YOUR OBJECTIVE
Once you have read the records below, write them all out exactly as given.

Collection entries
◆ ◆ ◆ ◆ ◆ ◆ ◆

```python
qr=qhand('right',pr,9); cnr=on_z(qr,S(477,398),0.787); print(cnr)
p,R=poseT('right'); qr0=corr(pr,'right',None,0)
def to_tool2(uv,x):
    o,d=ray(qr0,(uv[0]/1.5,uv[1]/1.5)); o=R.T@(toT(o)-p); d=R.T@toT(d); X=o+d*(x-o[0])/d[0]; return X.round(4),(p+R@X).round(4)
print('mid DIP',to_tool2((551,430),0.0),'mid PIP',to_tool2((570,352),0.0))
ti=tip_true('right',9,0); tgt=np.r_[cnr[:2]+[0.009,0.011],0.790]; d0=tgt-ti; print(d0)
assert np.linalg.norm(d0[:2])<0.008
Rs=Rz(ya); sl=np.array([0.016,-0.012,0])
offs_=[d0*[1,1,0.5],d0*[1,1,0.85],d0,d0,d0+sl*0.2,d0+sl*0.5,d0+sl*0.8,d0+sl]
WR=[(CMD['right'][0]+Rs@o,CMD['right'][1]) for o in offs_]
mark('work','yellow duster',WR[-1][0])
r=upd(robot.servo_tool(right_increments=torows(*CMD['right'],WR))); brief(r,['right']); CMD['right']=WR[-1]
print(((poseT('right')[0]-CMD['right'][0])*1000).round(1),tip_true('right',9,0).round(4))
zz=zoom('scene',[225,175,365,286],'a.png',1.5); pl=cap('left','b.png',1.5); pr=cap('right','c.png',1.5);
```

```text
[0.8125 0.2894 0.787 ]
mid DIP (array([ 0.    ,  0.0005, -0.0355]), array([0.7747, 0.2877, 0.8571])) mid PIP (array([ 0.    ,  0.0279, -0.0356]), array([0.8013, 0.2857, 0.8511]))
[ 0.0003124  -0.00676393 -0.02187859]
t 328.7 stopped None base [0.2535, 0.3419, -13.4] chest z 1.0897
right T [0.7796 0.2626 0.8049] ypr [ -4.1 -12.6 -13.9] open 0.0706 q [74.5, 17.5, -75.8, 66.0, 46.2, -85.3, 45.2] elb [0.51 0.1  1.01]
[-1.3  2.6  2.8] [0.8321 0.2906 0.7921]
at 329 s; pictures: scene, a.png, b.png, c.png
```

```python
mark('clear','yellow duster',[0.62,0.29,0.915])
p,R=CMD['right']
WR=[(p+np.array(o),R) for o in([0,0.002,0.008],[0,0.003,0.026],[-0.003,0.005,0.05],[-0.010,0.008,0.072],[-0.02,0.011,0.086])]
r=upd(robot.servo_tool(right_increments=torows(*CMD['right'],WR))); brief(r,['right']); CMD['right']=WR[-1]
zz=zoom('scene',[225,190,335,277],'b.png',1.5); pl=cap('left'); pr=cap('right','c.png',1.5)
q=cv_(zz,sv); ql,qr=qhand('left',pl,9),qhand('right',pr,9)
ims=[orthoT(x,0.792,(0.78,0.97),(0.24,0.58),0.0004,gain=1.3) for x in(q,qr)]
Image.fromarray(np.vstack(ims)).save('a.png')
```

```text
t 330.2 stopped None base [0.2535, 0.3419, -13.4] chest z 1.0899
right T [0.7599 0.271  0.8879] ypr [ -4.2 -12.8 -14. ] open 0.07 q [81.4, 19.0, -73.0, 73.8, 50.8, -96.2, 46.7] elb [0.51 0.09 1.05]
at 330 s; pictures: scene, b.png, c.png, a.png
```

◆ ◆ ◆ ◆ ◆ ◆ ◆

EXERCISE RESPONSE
```python
qr=qhand('right',pr,9); cnr=on_z(qr,S(477,398),0.787); print(cnr)
p,R=poseT('right'); qr0=corr(pr,'right',None,0)
def to_tool2(uv,x):
    o,d=ray(qr0,(uv[0]/1.5,uv[1]/1.5)); o=R.T@(toT(o)-p); d=R.T@toT(d); X=o+d*(x-o[0])/d[0]; return X.round(4),(p+R@X).round(4)
print('mid DIP',to_tool2((551,430),0.0),'mid PIP',to_tool2((570,352),0.0))
ti=tip_true('right',9,0); tgt=np.r_[cnr[:2]+[0.009,0.011],0.790]; d0=tgt-ti; print(d0)
assert np.linalg.norm(d0[:2])<0.008
Rs=Rz(ya); sl=np.array([0.016,-0.012,0])
offs_=[d0*[1,1,0.5],d0*[1,1,0.85],d0,d0,d0+sl*0.2,d0+sl*0.5,d0+sl*0.8,d0+sl]
WR=[(CMD['right'][0]+Rs@o,CMD['right'][1]) for o in offs_]
mark('work','yellow duster',WR[-1][0])
r=upd(robot.servo_tool(right_increments=torows(*CMD['right'],WR))); brief(r,['right']); CMD['right']=WR[-1]
print(((poseT('right')[0]-CMD['right'][0])*1000).round(1),tip_true('right',9,0).round(4))
zz=zoom('scene',[225,175,365,286],'a.png',1.5); pl=cap('left','b.png',1.5); pr=cap('right','c.png',1.5);
```

```text
[0.8125 0.2894 0.787 ]
mid DIP (array([ 0.    ,  0.0005, -0.0355]), array([0.7747, 0.2877, 0.8571])) mid PIP (array([ 0.    ,  0.0279, -0.0356]), array([0.8013, 0.2857, 0.8511]))
[ 0.0003124  -0.00676393 -0.02187859]
t 328.7 stopped None base [0.2535, 0.3419, -13.4] chest z 1.0897
right T [0.7796 0.2626 0.8049] ypr [ -4.1 -12.6 -13.9] open 0.0706 q [74.5, 17.5, -75.8, 66.0, 46.2, -85.3, 45.2] elb [0.51 0.1  1.01]
[-1.3  2.6  2.8] [0.8321 0.2906 0.7921]
at 329 s; pictures: scene, a.png, b.png, c.png
```

```python
mark('clear','yellow duster',[0.62,0.29,0.915])
p,R=CMD['right']
WR=[(p+np.array(o),R) for o in([0,0.002,0.008],[0,0.003,0.026],[-0.003,0.005,0.05],[-0.010,0.008,0.072],[-0.02,0.011,0.086])]
r=upd(robot.servo_tool(right_increments=torows(*CMD['right'],WR))); brief(r,['right']); CMD['right']=WR[-1]
zz=zoom('scene',[225,190,335,277],'b.png',1.5); pl=cap('left'); pr=cap('right','c.png',1.5)
q=cv_(zz,sv); ql,qr=qhand('left',pl,9),qhand('right',pr,9)
ims=[orthoT(x,0.792,(0.78,0.97),(0.24,0.58),0.0004,gain=1.3) for x in(q,qr)]
Image.fromarray(np.vstack(ims)).save('a.png')
```

```text
t 330.2 stopped None base [0.2535, 0.3419, -13.4] chest z 1.0899
right T [0.7599 0.271  0.8879] ypr [ -4.2 -12.8 -14. ] open 0.07 q [81.4, 19.0, -73.0, 73.8, 50.8, -96.2, 46.7] elb [0.51 0.09 1.05]
at 330 s; pictures: scene, b.png, c.png, a.png
```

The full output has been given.